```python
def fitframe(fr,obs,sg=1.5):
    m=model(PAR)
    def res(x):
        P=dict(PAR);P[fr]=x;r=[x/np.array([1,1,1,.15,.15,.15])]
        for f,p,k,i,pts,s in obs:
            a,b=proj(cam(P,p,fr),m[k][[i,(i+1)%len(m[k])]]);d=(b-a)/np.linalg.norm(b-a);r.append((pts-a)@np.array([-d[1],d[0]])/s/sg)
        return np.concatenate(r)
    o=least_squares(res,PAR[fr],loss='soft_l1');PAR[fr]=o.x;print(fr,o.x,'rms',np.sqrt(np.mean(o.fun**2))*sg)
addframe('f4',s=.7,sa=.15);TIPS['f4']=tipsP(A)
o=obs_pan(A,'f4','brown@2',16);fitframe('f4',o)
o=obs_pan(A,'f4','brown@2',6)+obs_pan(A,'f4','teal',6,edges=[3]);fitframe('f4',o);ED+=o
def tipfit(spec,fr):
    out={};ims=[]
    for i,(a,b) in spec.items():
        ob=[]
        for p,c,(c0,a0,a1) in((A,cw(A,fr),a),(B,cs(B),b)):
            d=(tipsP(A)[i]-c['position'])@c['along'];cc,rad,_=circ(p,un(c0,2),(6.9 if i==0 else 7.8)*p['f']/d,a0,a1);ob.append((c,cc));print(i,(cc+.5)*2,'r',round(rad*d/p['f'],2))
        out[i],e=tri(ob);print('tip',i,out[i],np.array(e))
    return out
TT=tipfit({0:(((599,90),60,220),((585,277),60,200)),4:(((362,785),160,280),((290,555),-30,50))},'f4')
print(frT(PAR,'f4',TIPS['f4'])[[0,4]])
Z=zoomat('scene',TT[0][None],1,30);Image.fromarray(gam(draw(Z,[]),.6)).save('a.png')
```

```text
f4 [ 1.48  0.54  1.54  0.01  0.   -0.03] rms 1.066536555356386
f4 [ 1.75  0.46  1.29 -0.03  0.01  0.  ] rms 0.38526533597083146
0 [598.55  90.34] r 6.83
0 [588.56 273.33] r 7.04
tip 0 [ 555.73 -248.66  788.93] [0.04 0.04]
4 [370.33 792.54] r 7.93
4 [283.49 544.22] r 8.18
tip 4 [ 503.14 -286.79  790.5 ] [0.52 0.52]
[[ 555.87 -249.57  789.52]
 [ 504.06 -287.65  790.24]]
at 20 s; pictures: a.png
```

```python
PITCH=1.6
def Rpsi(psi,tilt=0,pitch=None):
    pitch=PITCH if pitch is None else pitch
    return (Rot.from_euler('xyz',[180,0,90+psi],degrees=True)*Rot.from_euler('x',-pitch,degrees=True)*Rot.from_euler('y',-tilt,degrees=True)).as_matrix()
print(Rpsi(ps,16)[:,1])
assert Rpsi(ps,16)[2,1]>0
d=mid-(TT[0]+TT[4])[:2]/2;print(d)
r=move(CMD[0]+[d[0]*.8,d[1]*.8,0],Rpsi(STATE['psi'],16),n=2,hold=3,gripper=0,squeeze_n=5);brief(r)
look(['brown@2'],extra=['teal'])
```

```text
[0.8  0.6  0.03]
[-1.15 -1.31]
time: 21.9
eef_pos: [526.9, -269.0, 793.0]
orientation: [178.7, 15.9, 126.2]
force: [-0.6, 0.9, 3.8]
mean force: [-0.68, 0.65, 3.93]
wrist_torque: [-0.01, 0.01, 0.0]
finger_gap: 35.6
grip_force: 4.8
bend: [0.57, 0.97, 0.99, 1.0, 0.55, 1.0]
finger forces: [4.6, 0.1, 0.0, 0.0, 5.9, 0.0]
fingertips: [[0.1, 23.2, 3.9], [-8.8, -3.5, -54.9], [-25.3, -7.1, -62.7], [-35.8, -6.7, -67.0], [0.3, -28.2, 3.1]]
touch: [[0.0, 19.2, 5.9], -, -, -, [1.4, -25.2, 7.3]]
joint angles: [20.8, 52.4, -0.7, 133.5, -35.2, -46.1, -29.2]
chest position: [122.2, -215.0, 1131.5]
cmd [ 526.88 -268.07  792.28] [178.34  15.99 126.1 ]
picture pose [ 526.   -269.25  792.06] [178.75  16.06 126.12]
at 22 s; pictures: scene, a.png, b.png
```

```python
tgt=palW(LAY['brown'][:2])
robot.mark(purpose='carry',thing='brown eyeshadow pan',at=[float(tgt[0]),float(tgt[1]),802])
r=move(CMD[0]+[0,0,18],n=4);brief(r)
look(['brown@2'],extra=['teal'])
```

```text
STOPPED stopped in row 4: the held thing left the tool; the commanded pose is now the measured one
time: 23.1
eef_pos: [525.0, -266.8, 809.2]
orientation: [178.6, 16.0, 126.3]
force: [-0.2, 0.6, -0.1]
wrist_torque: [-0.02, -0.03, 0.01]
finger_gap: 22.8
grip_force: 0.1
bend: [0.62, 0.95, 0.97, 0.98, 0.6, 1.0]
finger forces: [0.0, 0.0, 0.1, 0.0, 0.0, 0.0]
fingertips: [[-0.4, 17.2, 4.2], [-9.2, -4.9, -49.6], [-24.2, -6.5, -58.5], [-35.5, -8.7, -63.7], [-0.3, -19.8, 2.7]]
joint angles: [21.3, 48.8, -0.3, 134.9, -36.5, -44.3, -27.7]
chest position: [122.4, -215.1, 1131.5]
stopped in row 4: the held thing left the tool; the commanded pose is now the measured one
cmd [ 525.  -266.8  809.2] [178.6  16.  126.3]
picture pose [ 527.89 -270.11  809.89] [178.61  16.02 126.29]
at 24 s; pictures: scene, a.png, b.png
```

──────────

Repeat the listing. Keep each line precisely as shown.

```python
def fitframe(fr,obs,sg=1.5):
    m=model(PAR)
    def res(x):
        P=dict(PAR);P[fr]=x;r=[x/np.array([1,1,1,.15,.15,.15])]
        for f,p,k,i,pts,s in obs:
            a,b=proj(cam(P,p,fr),m[k][[i,(i+1)%len(m[k])]]);d=(b-a)/np.linalg.norm(b-a);r.append((pts-a)@np.array([-d[1],d[0]])/s/sg)
        return np.concatenate(r)
    o=least_squares(res,PAR[fr],loss='soft_l1');PAR[fr]=o.x;print(fr,o.x,'rms',np.sqrt(np.mean(o.fun**2))*sg)
addframe('f4',s=.7,sa=.15);TIPS['f4']=tipsP(A)
o=obs_pan(A,'f4','brown@2',16);fitframe('f4',o)
o=obs_pan(A,'f4','brown@2',6)+obs_pan(A,'f4','teal',6,edges=[3]);fitframe('f4',o);ED+=o
def tipfit(spec,fr):
    out={};ims=[]
    for i,(a,b) in spec.items():
        ob=[]
        for p,c,(c0,a0,a1) in((A,cw(A,fr),a),(B,cs(B),b)):
            d=(tipsP(A)[i]-c['position'])@c['along'];cc,rad,_=circ(p,un(c0,2),(6.9 if i==0 else 7.8)*p['f']/d,a0,a1);ob.append((c,cc));print(i,(cc+.5)*2,'r',round(rad*d/p['f'],2))
        out[i],e=tri(ob);print('tip',i,out[i],np.array(e))
    return out
TT=tipfit({0:(((599,90),60,220),((585,277),60,200)),4:(((362,785),160,280),((290,555),-30,50))},'f4')
print(frT(PAR,'f4',TIPS['f4'])[[0,4]])
Z=zoomat('scene',TT[0][None],1,30);Image.fromarray(gam(draw(Z,[]),.6)).save('a.png')
```

```text
f4 [ 1.48  0.54  1.54  0.01  0.   -0.03] rms 1.066536555356386
f4 [ 1.75  0.46  1.29 -0.03  0.01  0.  ] rms 0.38526533597083146
0 [598.55  90.34] r 6.83
0 [588.56 273.33] r 7.04
tip 0 [ 555.73 -248.66  788.93] [0.04 0.04]
4 [370.33 792.54] r 7.93
4 [283.49 544.22] r 8.18
tip 4 [ 503.14 -286.79  790.5 ] [0.52 0.52]
[[ 555.87 -249.57  789.52]
 [ 504.06 -287.65  790.24]]
at 20 s; pictures: a.png
```

```python
PITCH=1.6
def Rpsi(psi,tilt=0,pitch=None):
    pitch=PITCH if pitch is None else pitch
    return (Rot.from_euler('xyz',[180,0,90+psi],degrees=True)*Rot.from_euler('x',-pitch,degrees=True)*Rot.from_euler('y',-tilt,degrees=True)).as_matrix()
print(Rpsi(ps,16)[:,1])
assert Rpsi(ps,16)[2,1]>0
d=mid-(TT[0]+TT[4])[:2]/2;print(d)
r=move(CMD[0]+[d[0]*.8,d[1]*.8,0],Rpsi(STATE['psi'],16),n=2,hold=3,gripper=0,squeeze_n=5);brief(r)
look(['brown@2'],extra=['teal'])
```

```text
[0.8  0.6  0.03]
[-1.15 -1.31]
time: 21.9
eef_pos: [526.9, -269.0, 793.0]
orientation: [178.7, 15.9, 126.2]
force: [-0.6, 0.9, 3.8]
mean force: [-0.68, 0.65, 3.93]
wrist_torque: [-0.01, 0.01, 0.0]
finger_gap: 35.6
grip_force: 4.8
bend: [0.57, 0.97, 0.99, 1.0, 0.55, 1.0]
finger forces: [4.6, 0.1, 0.0, 0.0, 5.9, 0.0]
fingertips: [[0.1, 23.2, 3.9], [-8.8, -3.5, -54.9], [-25.3, -7.1, -62.7], [-35.8, -6.7, -67.0], [0.3, -28.2, 3.1]]
touch: [[0.0, 19.2, 5.9], -, -, -, [1.4, -25.2, 7.3]]
joint angles: [20.8, 52.4, -0.7, 133.5, -35.2, -46.1, -29.2]
chest position: [122.2, -215.0, 1131.5]
cmd [ 526.88 -268.07  792.28] [178.34  15.99 126.1 ]
picture pose [ 526.   -269.25  792.06] [178.75  16.06 126.12]
at 22 s; pictures: scene, a.png, b.png
```

```python
tgt=palW(LAY['brown'][:2])
robot.mark(purpose='carry',thing='brown eyeshadow pan',at=[float(tgt[0]),float(tgt[1]),802])
r=move(CMD[0]+[0,0,18],n=4);brief(r)
look(['brown@2'],extra=['teal'])
```

```text
STOPPED stopped in row 4: the held thing left the tool; the commanded pose is now the measured one
time: 23.1
eef_pos: [525.0, -266.8, 809.2]
orientation: [178.6, 16.0, 126.3]
force: [-0.2, 0.6, -0.1]
wrist_torque: [-0.02, -0.03, 0.01]
finger_gap: 22.8
grip_force: 0.1
bend: [0.62, 0.95, 0.97, 0.98, 0.6, 1.0]
finger forces: [0.0, 0.0, 0.1, 0.0, 0.0, 0.0]
fingertips: [[-0.4, 17.2, 4.2], [-9.2, -4.9, -49.6], [-24.2, -6.5, -58.5], [-35.5, -8.7, -63.7], [-0.3, -19.8, 2.7]]
joint angles: [21.3, 48.8, -0.3, 134.9, -36.5, -44.3, -27.7]
chest position: [122.4, -215.1, 1131.5]
stopped in row 4: the held thing left the tool; the commanded pose is now the measured one
cmd [ 525.  -266.8  809.2] [178.6  16.  126.3]
picture pose [ 527.89 -270.11  809.89] [178.61  16.02 126.29]
at 24 s; pictures: scene, a.png, b.png
```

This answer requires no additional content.